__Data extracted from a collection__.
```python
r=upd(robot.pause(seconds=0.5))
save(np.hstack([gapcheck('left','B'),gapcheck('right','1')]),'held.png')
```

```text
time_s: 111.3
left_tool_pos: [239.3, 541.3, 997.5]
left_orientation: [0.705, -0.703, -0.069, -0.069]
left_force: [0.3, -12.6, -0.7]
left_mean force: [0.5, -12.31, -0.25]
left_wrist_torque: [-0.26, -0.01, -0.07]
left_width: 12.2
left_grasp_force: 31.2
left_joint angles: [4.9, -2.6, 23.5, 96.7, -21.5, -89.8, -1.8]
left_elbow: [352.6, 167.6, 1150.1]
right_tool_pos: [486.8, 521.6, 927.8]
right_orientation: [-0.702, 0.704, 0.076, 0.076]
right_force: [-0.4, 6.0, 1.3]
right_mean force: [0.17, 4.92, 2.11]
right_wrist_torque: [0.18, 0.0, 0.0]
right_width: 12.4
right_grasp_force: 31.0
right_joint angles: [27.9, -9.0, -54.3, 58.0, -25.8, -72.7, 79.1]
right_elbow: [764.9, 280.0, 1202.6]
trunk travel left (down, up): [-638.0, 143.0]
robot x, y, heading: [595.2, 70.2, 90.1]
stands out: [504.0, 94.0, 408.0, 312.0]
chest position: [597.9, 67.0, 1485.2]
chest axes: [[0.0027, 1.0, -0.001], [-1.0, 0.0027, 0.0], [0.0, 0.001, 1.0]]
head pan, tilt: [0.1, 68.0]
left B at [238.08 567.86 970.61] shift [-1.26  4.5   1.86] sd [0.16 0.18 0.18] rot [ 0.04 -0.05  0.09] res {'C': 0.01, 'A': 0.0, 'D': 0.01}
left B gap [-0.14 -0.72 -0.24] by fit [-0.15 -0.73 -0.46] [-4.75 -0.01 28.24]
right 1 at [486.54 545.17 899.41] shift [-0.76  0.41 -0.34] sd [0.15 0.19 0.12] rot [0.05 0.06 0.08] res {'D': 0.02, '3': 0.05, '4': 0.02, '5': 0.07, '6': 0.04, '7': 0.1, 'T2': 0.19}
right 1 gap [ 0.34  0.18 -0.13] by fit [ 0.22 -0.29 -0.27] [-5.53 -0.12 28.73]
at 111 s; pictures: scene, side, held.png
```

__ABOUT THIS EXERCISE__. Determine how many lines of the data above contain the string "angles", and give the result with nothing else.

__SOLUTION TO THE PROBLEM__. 2